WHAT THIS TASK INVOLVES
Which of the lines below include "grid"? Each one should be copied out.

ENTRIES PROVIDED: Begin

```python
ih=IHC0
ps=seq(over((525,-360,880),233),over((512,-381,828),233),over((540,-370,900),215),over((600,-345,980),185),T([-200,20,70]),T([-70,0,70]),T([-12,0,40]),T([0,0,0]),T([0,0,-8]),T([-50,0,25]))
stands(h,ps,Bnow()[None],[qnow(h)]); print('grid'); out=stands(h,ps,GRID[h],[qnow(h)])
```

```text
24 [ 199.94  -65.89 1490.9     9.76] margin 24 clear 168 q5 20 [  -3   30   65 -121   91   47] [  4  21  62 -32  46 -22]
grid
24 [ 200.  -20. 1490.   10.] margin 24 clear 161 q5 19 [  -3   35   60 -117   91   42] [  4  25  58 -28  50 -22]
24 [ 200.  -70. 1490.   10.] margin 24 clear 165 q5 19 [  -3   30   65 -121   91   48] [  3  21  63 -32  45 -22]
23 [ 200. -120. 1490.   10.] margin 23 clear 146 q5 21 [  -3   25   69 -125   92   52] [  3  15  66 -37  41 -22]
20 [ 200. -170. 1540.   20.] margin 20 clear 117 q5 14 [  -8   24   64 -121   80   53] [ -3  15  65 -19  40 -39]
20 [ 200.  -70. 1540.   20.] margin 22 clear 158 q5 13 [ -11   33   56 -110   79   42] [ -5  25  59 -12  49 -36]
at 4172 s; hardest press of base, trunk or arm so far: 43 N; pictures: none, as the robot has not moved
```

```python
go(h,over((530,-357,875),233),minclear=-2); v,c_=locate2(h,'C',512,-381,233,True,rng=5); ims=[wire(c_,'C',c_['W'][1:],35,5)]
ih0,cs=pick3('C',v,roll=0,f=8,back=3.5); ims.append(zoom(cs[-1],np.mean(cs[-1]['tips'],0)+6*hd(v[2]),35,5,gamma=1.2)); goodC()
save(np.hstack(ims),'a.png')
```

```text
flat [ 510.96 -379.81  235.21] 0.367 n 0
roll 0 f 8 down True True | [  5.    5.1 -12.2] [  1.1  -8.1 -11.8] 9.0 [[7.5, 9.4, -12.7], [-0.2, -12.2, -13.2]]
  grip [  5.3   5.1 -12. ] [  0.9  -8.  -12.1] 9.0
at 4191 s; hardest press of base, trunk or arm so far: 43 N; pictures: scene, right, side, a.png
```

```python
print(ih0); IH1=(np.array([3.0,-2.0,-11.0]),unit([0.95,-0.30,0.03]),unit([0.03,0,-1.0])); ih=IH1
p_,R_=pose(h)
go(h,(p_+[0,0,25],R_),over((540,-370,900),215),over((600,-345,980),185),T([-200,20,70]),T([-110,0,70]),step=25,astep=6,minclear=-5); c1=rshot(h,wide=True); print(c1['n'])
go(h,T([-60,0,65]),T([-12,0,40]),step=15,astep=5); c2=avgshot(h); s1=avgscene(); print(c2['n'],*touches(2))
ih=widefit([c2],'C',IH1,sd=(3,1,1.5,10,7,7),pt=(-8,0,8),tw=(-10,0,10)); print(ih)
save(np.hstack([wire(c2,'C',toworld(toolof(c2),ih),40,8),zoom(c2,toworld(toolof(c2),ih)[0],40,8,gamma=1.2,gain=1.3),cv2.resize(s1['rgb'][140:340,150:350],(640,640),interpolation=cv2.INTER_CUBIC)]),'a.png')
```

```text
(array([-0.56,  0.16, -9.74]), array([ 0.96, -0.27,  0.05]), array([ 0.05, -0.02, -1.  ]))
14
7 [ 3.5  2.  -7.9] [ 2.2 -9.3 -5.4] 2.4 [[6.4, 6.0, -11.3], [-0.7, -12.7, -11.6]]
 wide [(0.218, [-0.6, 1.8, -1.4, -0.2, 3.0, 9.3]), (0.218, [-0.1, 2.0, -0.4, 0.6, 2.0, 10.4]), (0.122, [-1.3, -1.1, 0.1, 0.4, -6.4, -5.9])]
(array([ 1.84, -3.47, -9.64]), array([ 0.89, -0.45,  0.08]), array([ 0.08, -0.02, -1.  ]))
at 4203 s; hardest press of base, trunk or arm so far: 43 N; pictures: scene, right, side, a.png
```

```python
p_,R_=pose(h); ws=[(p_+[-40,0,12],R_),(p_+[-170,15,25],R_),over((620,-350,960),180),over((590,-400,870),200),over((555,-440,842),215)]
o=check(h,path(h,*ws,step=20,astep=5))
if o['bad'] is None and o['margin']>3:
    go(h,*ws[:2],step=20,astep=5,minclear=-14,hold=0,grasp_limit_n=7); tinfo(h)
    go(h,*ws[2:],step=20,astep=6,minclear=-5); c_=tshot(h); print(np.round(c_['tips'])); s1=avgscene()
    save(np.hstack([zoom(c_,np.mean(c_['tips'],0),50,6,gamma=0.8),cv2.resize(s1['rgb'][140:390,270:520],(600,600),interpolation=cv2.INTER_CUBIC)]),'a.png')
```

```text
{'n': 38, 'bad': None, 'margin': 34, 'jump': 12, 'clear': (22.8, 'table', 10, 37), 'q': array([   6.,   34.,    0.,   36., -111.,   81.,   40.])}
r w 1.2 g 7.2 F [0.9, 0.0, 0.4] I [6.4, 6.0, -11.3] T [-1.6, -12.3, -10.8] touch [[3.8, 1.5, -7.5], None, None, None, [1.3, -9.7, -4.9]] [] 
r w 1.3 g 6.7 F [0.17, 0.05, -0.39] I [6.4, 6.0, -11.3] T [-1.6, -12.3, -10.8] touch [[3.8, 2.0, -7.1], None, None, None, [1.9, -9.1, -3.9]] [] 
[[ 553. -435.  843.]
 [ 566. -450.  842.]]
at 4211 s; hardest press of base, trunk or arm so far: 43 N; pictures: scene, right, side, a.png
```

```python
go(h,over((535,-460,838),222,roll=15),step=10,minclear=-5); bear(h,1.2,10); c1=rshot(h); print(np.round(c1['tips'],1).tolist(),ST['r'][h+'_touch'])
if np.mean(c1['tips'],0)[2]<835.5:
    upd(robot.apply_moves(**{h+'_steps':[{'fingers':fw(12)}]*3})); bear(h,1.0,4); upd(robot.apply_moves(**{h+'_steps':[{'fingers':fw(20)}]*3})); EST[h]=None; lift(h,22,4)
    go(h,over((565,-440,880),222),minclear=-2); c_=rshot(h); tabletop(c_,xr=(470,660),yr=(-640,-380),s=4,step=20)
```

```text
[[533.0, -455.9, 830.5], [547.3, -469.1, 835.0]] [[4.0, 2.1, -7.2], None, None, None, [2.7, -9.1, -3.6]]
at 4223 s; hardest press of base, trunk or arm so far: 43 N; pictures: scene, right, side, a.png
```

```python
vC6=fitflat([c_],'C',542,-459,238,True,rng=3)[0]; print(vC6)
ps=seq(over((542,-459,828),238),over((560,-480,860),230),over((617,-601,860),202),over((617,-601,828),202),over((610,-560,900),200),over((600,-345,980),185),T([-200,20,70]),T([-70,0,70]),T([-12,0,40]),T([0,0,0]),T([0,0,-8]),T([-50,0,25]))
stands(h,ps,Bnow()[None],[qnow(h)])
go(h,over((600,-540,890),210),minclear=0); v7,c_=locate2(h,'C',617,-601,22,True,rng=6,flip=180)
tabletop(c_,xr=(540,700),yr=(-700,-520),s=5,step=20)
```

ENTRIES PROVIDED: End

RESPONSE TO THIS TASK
stands(h,ps,Bnow()[None],[qnow(h)]); print('grid'); out=stands(h,ps,GRID[h],[qnow(h)])
grid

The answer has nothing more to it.